Basta questo a scagionare Lucas di fronte a qualsiasi tribunale. Da tutta la faccenda, soprattutto Alexander non ne esce bene. È stato scritto, per giustificarlo, che le sue disposizioni non furono rispettate e che proprio Clark gli cambiò le carte in tavola (effettivamente, il suo ordine che assegnava alla spedizione il compito di "tagliare le comunicazioni del nemico nella regione dei colli Albani, a sud-est di Roma, e minacciare le retrovie del XIV corpo d'armata tedesco" era stato modificato da Clark e girato il 12 gennaio a Lucas nel seguente modo:
"1°) costituire una testa di ponte nelle vicinanze di Anzio;
2°) consolidarne il possesso;
3°) avanzare verso i colli Albani"). Non contento di questo, Clark si spiegò meglio col suo generale, raccomandandogli a quattrocchi: "Non esponetevi troppo, perché io lo feci a Salerno e mi trovai nei guai".
Sembra una barzelletta dell'esercito borbonico. Se non sapeva farsi rispettare, che comandante era Alexander? Su questo, non bisogna però calcare la mano. Anche la decantata disciplina della wehrmacht non risparmiò a Kesselring analoghe trasgressioni dei suoi ordini, "sfortunatamente mutati", scrisse, o non eseguiti sia a Cassino che sul fronte di Nettuno.

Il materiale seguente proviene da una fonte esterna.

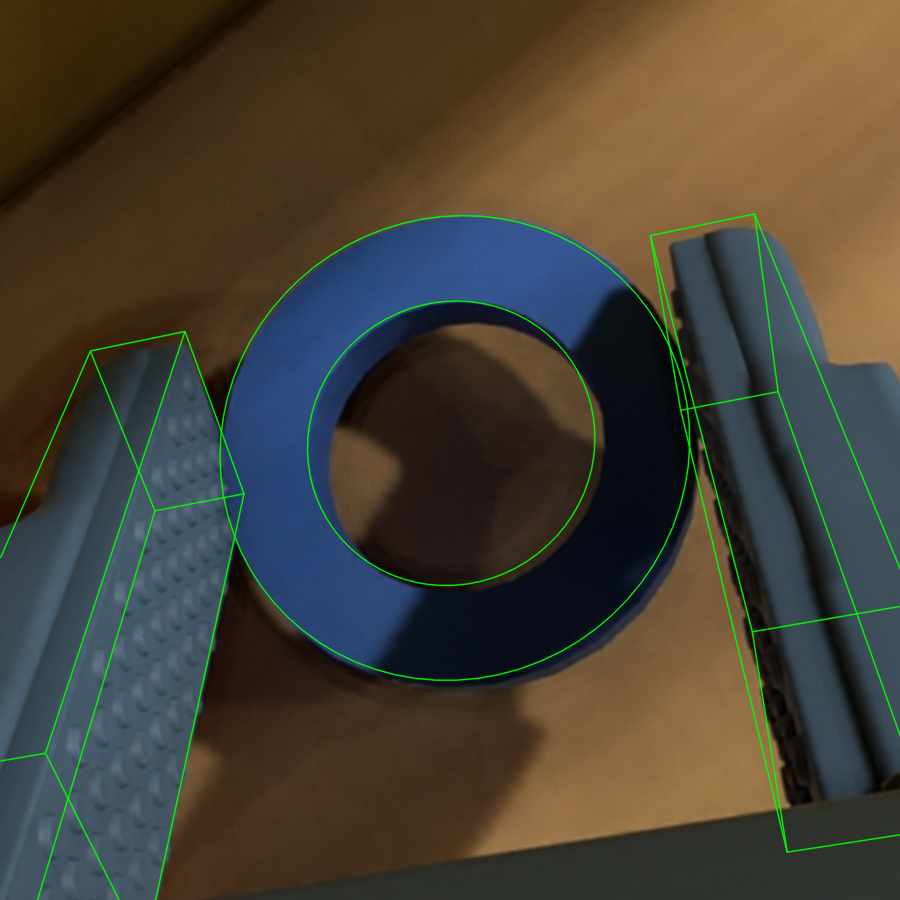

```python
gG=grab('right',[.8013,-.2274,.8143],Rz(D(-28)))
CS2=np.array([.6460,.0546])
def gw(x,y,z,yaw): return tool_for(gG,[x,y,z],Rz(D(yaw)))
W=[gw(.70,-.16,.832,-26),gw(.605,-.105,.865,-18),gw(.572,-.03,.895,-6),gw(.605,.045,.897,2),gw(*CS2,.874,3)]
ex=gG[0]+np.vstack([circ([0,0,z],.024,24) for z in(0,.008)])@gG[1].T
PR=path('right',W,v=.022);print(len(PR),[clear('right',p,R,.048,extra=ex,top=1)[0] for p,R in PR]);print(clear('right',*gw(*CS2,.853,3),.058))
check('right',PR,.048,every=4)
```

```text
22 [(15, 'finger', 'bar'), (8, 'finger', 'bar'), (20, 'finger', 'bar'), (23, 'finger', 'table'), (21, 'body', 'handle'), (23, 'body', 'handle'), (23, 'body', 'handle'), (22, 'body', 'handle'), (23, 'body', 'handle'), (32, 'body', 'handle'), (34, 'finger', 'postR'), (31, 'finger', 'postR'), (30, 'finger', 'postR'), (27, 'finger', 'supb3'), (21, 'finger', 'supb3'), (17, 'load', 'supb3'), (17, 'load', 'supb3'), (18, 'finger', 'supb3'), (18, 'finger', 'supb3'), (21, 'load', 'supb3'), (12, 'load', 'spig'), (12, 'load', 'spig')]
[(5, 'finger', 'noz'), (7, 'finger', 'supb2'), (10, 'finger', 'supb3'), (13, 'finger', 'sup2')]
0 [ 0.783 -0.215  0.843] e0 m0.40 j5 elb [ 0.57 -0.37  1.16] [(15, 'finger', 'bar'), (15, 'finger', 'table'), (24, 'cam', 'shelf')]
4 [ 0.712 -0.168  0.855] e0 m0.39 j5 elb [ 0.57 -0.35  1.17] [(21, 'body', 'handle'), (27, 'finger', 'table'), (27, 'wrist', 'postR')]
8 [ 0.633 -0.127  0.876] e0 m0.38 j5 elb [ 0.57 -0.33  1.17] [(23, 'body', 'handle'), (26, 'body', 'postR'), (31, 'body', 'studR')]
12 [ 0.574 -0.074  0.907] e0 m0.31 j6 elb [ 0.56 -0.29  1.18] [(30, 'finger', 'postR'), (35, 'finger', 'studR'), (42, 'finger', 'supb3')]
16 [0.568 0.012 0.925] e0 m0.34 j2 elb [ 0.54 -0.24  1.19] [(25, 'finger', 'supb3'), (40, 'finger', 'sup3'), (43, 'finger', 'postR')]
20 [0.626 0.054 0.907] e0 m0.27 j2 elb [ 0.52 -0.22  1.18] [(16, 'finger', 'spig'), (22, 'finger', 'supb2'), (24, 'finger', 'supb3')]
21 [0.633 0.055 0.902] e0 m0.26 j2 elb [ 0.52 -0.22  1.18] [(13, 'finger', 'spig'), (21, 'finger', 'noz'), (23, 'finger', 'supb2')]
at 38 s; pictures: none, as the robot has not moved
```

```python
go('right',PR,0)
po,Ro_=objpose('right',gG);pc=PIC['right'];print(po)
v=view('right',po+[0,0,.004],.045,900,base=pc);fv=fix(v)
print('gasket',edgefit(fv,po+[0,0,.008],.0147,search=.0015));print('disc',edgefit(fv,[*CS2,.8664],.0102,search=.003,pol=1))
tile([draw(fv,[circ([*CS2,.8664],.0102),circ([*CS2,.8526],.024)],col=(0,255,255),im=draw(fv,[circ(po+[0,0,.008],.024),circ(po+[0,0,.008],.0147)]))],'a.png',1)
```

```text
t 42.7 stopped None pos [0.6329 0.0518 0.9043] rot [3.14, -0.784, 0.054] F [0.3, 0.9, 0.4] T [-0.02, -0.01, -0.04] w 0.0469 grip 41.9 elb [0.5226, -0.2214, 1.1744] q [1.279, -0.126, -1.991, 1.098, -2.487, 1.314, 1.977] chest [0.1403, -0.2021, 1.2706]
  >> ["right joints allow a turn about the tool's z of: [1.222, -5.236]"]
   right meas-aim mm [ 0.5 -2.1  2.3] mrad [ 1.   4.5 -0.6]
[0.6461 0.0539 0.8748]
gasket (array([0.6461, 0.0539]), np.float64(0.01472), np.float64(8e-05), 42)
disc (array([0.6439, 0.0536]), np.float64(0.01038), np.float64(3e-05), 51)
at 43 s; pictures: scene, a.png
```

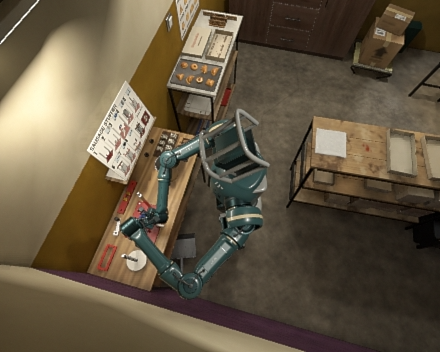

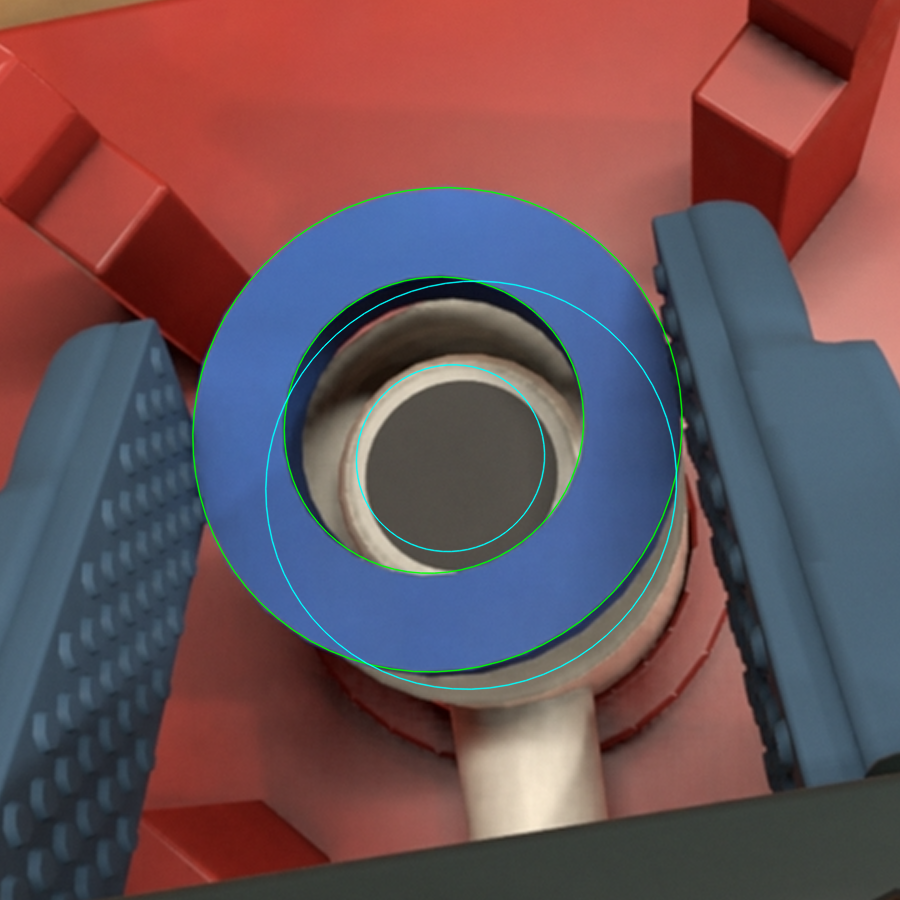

Churchill tirò comunque le orecchie ad Alexander: "Mi sembra che non vi siate valso della vostra autorità, dovendovi rivolgere a soldati americani, e abbiate perciò piuttosto sollecitato l'avanzata che ordinato d'avanzare. Voi avete però pieno diritto di emanare ordini".
Si fa presto a dirlo. Succede pure coi direttori dei giornali che, sulla carta, hanno tutta l'autonomia che gli spetta e, in pratica, devono fare i conti con l'editore che, nonostante statuti e contratti di lavoro, può cacciarli e sostituire come vuole, magari per una linea politica diversa. Nella sudditanza, sia ben chiaro, è maggiormente rifulsa la grandezza di Churchill. La superiore personalità e la diplomazia - unite alla lealtà di Roosevelt, che per altro non si interessava molto delle questioni militari, rimettendosi al generale Marshall - non l'hanno mai lasciato indietro, anche se, come nel nostro caso, a qualche compromesso si è dovuto prestare. Quando però gli toccò di scontrarsi con la cocciutaggine di De Gaulle, che faceva addirittura lo sprezzante con Roosevelt, lo mise in guardia con uno di quegli avvertimenti che non concedono vie d'uscita: "Non si rendeva conto che ciò accresceva ancora le sue difficoltà nei rapporti con gli Stati Uniti? Non sapeva che
11 Presidente era assai in collera con lui e che tutti dipendevamo dall'aiuto e dal buonvolere dell'America?".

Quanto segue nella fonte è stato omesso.